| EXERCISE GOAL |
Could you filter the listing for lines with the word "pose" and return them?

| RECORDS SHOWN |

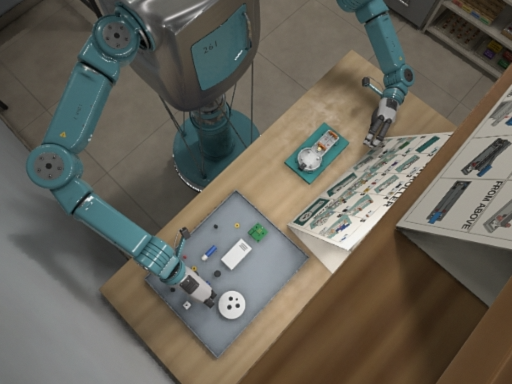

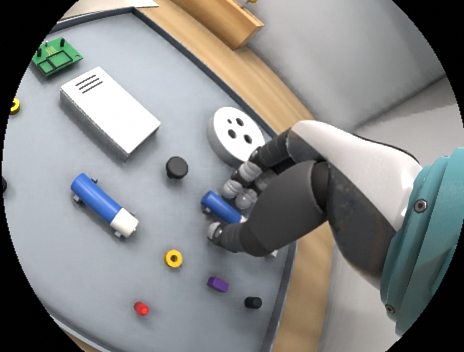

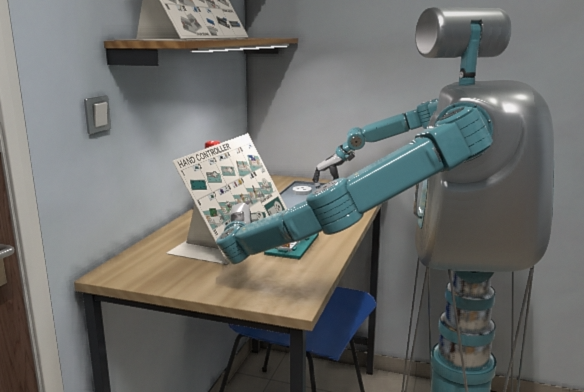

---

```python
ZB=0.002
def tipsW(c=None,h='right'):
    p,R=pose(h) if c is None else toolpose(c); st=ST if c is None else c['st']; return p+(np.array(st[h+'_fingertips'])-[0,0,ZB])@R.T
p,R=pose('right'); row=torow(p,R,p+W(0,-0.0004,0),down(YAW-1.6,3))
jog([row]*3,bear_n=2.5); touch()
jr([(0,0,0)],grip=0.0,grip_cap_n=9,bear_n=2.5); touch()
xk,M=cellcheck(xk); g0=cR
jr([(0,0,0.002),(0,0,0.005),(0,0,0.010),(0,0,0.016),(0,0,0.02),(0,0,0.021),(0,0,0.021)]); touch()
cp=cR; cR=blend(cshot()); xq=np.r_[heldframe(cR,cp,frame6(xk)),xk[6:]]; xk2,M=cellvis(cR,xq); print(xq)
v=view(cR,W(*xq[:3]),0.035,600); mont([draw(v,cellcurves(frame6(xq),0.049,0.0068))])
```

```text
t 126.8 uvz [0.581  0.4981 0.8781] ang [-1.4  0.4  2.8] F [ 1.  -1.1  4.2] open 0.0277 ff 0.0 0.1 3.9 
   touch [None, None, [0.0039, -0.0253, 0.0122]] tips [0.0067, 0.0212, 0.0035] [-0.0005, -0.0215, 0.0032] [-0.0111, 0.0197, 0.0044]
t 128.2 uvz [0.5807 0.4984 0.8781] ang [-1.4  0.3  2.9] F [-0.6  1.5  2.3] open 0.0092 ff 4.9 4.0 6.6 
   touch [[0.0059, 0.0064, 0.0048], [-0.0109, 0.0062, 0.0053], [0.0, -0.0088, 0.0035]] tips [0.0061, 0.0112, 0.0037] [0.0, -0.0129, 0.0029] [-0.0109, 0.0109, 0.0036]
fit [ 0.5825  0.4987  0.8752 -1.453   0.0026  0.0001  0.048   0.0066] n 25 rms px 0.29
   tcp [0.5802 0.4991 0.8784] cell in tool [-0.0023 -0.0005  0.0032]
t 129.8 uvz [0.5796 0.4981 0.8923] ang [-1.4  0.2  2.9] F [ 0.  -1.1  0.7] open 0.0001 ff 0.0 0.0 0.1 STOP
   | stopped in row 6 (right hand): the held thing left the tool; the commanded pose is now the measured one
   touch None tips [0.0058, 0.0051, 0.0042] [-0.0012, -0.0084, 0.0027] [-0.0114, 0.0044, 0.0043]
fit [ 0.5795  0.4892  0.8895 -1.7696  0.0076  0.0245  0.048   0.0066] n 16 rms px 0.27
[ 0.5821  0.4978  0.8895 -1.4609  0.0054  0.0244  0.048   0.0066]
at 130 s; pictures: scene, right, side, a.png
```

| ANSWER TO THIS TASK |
    p,R=pose(h) if c is None else toolpose(c); st=ST if c is None else c['st']; return p+(np.array(st[h+'_fingertips'])-[0,0,ZB])@R.T
p,R=pose('right'); row=torow(p,R,p+W(0,-0.0004,0),down(YAW-1.6,3))
   | stopped in row 6 (right hand): the held thing left the tool; the commanded pose is now the measured one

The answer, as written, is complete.